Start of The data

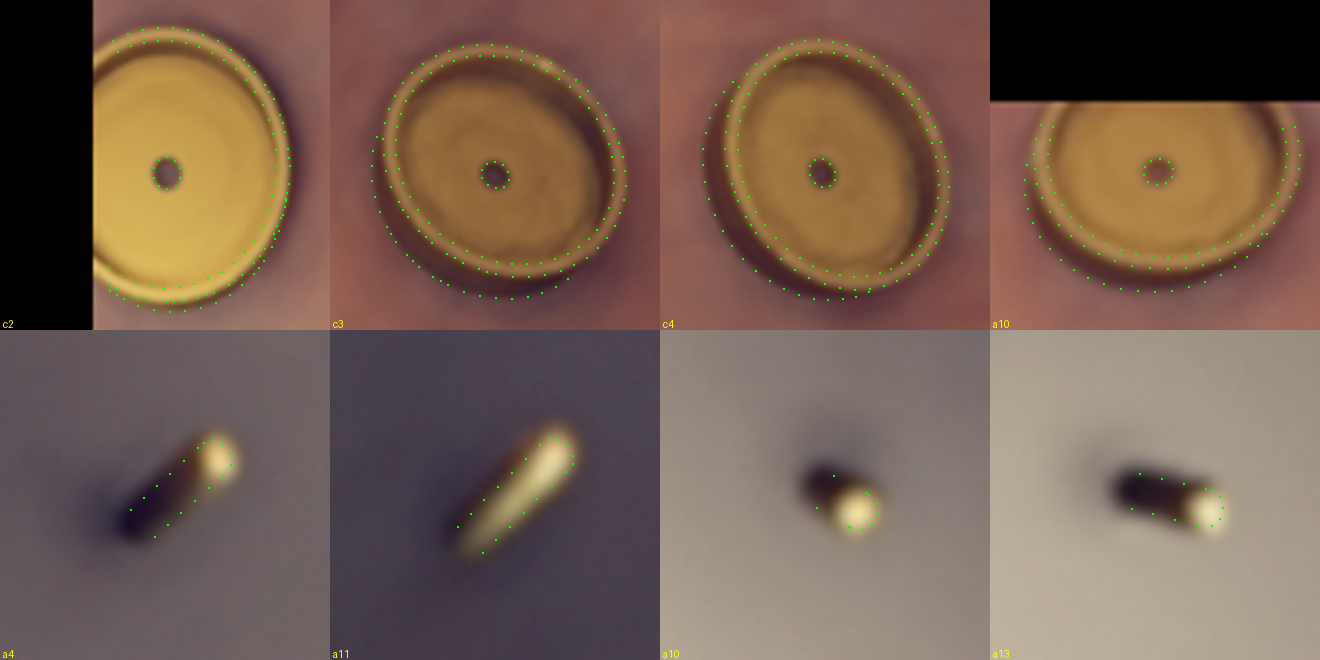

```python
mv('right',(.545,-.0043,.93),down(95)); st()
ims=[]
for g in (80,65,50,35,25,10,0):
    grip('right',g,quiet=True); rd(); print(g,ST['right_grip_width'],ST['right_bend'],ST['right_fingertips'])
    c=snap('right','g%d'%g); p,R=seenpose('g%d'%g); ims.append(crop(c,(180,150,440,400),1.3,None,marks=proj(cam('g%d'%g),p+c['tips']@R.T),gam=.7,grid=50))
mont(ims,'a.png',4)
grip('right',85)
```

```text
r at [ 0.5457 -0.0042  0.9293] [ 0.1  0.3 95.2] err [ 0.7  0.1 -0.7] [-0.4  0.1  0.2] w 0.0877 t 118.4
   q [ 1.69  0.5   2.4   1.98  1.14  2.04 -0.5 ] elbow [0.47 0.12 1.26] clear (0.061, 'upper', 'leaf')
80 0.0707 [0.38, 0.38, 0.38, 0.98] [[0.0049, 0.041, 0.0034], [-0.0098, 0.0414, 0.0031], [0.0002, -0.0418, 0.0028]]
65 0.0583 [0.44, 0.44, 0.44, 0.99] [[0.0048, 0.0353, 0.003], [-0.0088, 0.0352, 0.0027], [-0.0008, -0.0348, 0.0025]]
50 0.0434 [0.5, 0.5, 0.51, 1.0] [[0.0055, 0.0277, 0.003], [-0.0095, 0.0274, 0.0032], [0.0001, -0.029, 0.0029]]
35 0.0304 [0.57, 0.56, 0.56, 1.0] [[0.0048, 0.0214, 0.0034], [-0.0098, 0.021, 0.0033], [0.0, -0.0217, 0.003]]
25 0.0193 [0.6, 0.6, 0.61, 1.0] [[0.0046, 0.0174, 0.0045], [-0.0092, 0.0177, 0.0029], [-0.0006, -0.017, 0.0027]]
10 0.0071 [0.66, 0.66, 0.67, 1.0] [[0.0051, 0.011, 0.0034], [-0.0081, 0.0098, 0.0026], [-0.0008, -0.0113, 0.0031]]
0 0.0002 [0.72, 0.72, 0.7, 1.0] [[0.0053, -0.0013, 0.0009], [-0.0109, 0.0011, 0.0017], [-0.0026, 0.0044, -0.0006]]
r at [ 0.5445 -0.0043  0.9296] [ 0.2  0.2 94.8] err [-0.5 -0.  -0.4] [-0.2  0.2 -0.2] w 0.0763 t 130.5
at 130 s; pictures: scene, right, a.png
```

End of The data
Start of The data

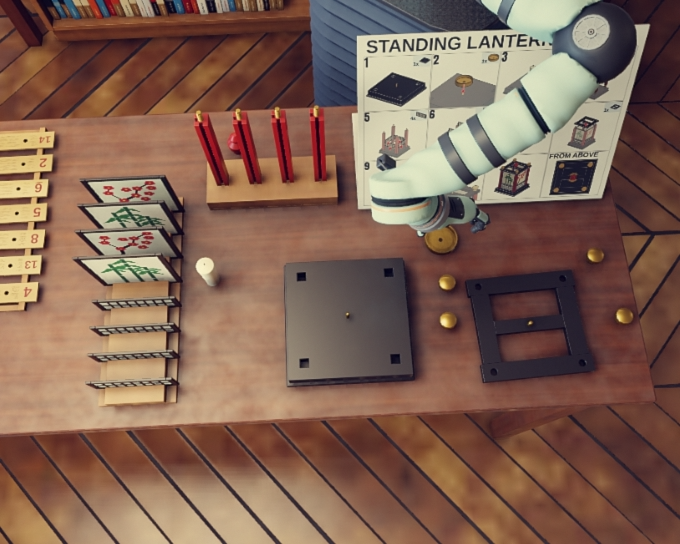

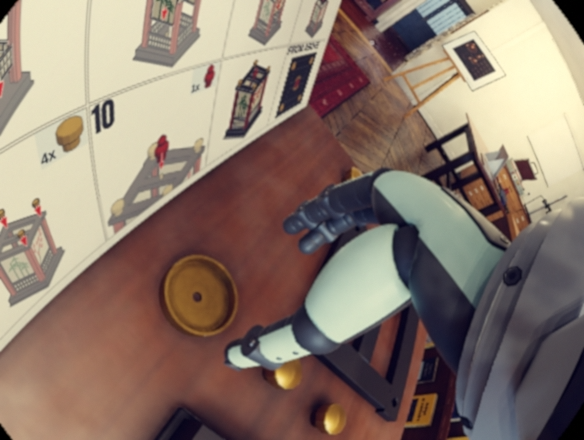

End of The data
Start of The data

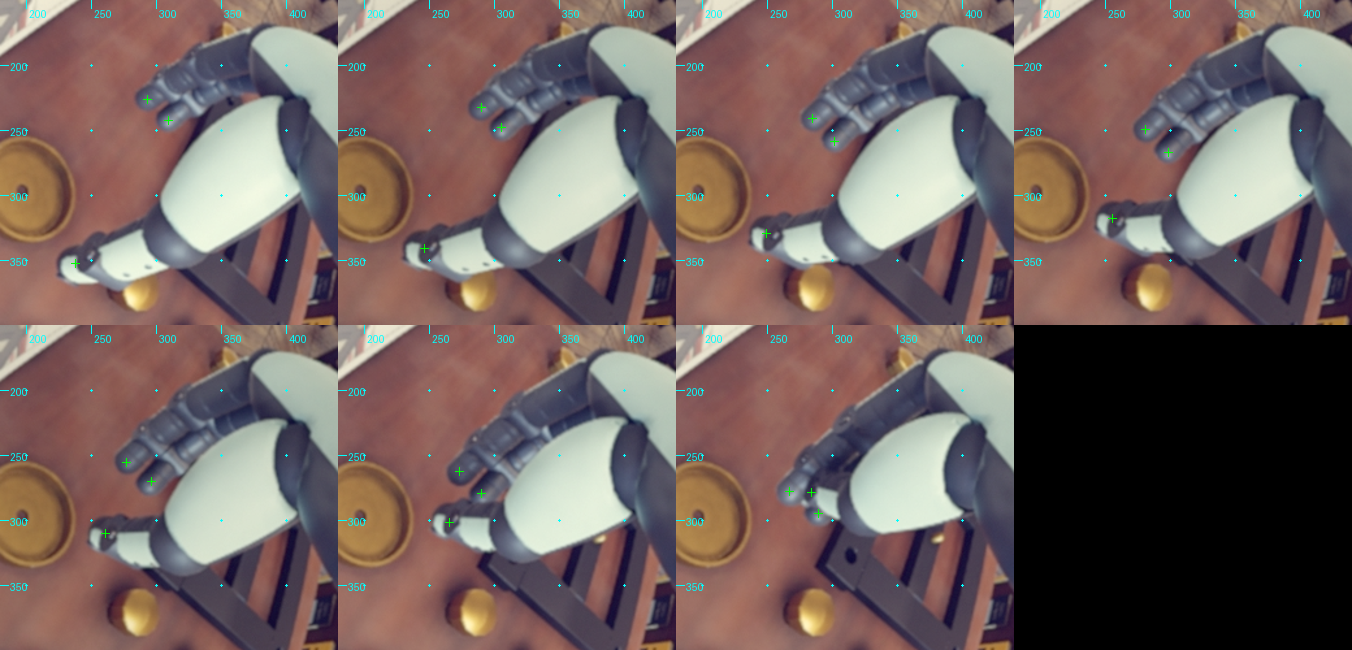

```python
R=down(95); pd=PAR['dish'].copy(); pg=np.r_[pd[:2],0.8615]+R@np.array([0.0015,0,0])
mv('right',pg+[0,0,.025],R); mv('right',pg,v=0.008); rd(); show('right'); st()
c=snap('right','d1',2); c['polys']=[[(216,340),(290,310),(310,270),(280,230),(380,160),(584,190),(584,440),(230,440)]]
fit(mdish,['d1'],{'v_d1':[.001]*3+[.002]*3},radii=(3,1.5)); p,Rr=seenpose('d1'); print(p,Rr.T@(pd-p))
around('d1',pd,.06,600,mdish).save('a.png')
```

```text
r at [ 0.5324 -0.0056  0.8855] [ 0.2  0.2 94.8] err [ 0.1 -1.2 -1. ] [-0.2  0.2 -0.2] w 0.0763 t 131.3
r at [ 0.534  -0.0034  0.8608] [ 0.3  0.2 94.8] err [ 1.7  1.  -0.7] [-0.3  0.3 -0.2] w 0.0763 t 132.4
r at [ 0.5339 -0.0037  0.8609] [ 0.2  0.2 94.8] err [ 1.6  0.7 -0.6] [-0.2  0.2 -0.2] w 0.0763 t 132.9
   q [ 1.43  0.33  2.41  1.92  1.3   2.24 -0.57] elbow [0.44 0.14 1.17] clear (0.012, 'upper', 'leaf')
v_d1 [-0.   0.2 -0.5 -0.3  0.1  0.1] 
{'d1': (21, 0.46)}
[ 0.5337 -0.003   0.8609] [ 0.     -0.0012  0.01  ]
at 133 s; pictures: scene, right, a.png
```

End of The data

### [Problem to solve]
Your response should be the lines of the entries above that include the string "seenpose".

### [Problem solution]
    c=snap('right','g%d'%g); p,R=seenpose('g%d'%g); ims.append(crop(c,(180,150,440,400),1.3,None,marks=proj(cam('g%d'%g),p+c['tips']@R.T),gam=.7,grid=50))
fit(mdish,['d1'],{'v_d1':[.001]*3+[.002]*3},radii=(3,1.5)); p,Rr=seenpose('d1'); print(p,Rr.T@(pd-p))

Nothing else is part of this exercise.